Oscar and the girl stood looking vacantly at each other for a moment, and then he turned away and walked up the street with a new sensation--the blank, desolating sensation of not having a roof over his head. No one knows what it means to be one night homeless in a great city except those who have gone through it. It is not so much the poverty of privation that is hard to bear as the sense of utter worthlessness, of being less to the world than its dogs, for they are cared for, or its horses for they are housed.
His money was gone, and he had no luggage in his hands to make shift to find another lodging with, so he walked on and on, up Lower Regent Street and across Piccadilly, through noisy throngs of people--young women smoking cigarettes, young men laughing and singing and a bedraggled girl being lugged along by a policeman--on and on until he came to a wide and quiet thoroughfare where a line of broughams waited outside a house that was brilliantly lighted up, and there he paused in his aimless perambulation to listen to the music that was coming through the open windows.
He had been asking himself for the hundredth time how it had come to pass that he, so lately the pampered son of his father--who was the Governor of his people and their upright judge--was tramping the streets of London without a penny in his pocket or a roof to cover him, when the door opened and an elderly gentleman came out bare-headed to escort some ladies to their carriage. Then his stunned faculties awoke and he saw where he was standing. He was outside the house of his father's friend, the banker. The deep remembrance came back to him of the time, so near yet so far away, when he himself, with Thora and Helga, had been honored guests in that house, and lest the banker should see him, the wayfarer he then was, skulking there at that untimely hour, he turned about and walked quickly away.
Nothing that had happened on that evil night had wounded his feelings so acutely, or made him feel so surely that rescue from his accursed condition there could be none. Was it to be a part of his punishment that even when his senses slept he was to be constantly brought up against himself and reminded of the days that were dead? If so, life would be unendurable, and existence an everlasting hell. Did Nature never forget? Did God never forgive?
Half an hour afterward he was walking along the Embankment, past the crouching and sleeping forms of the sordid things whom the city casts out on to the river's bank by night; and looking wildly at the waters of the Thames, glistening and glimmering under the electric light, he asked himself why he should not end it all and have done with further torture.
What was the thought that restrained him?

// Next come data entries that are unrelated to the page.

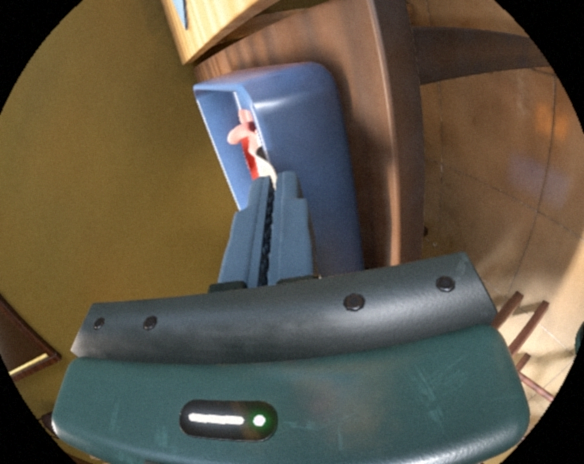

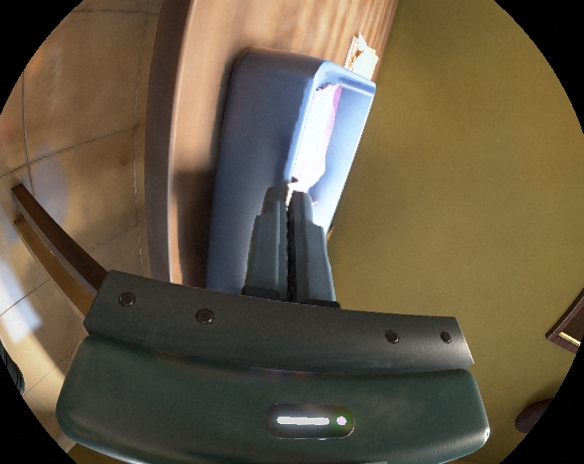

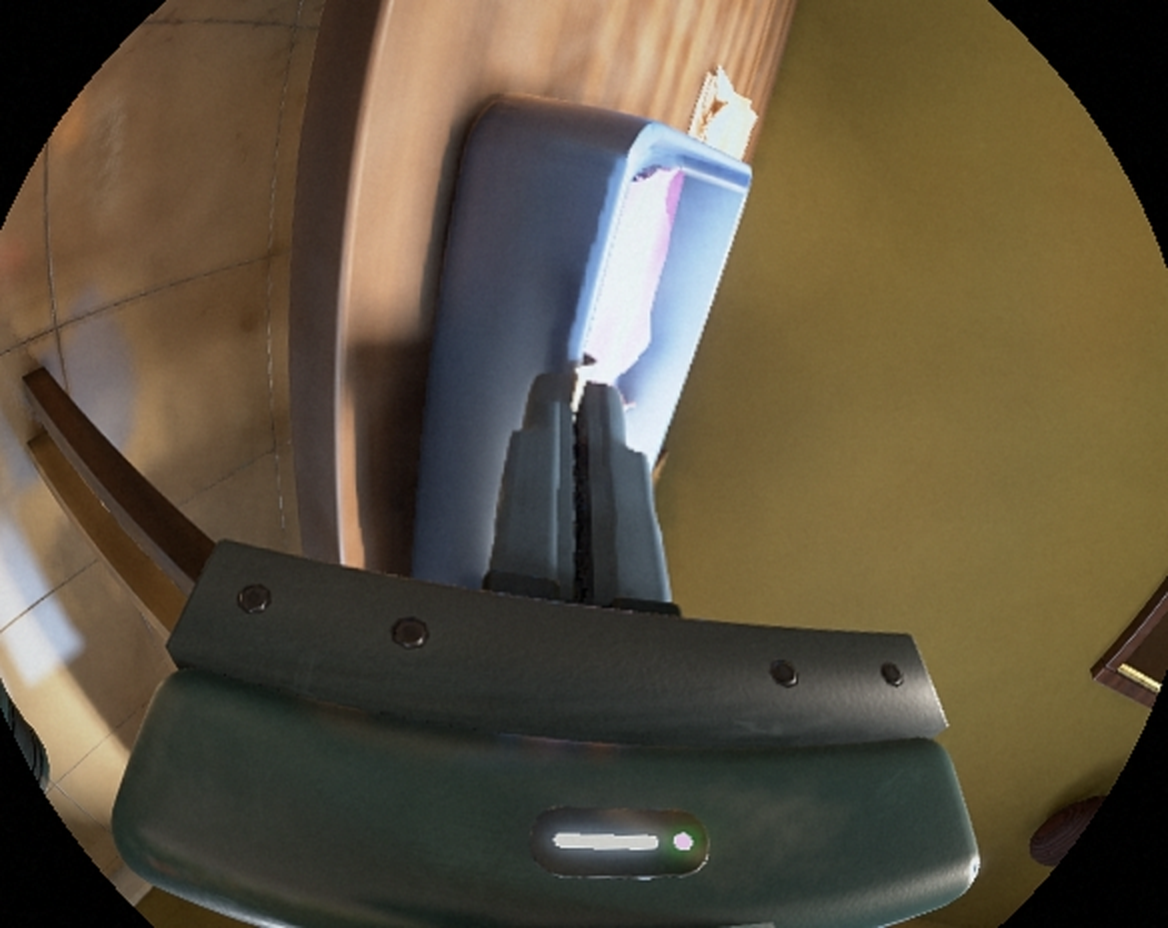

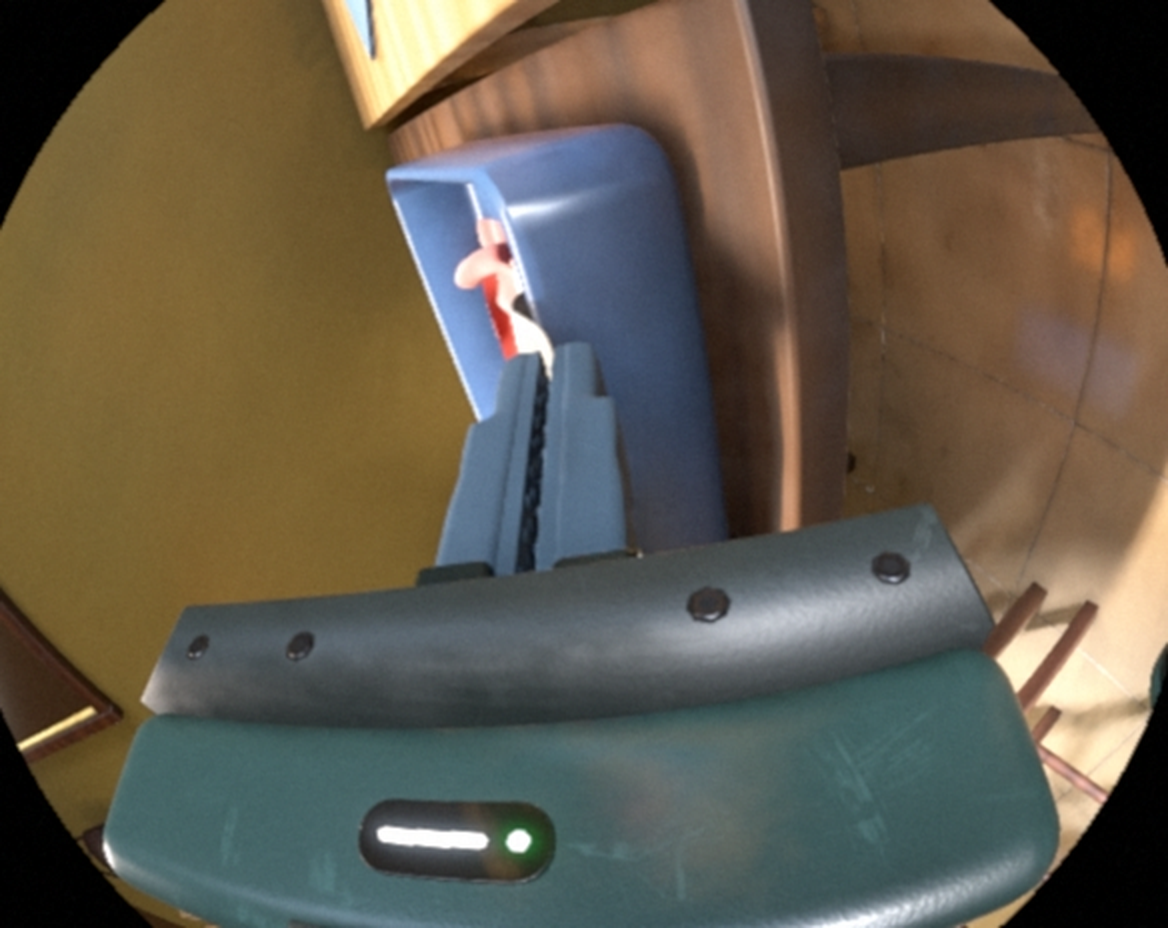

Was it the thought of his dead wife whose memory was to be a safeguard against sin and a perpetual inspiration? No!
By the inscrutable will of fate it was the thought of the one being whose love had wrecked him--it was the thought of Helga. In spite of the pledge he had given to the Governor, he could not help thinking of her. No day had been so dark but he had thought of her on going to bed at night and on awakening in the morning. She was gone, they might never meet again, their love was a page of his life which he had crossed out and turned down for ever, yet her eyes were in his eyes and her smile was the only sunshine that shone upon his face.
The thought of Thora was a sweet and sacred thing which he had wrapped up and laid by in the lavender of memory, but the thought of Helga was warm and alive and always with him. It was with him now, and it saved his soul from despair and his body from death.
III
Before Oscar's letter reached Iceland many changes had taken place there. The estrangement of the Governor and the Factor had developed into open antagonism. Everybody knew of it and the enemies of each had been playing upon his hatred of the other.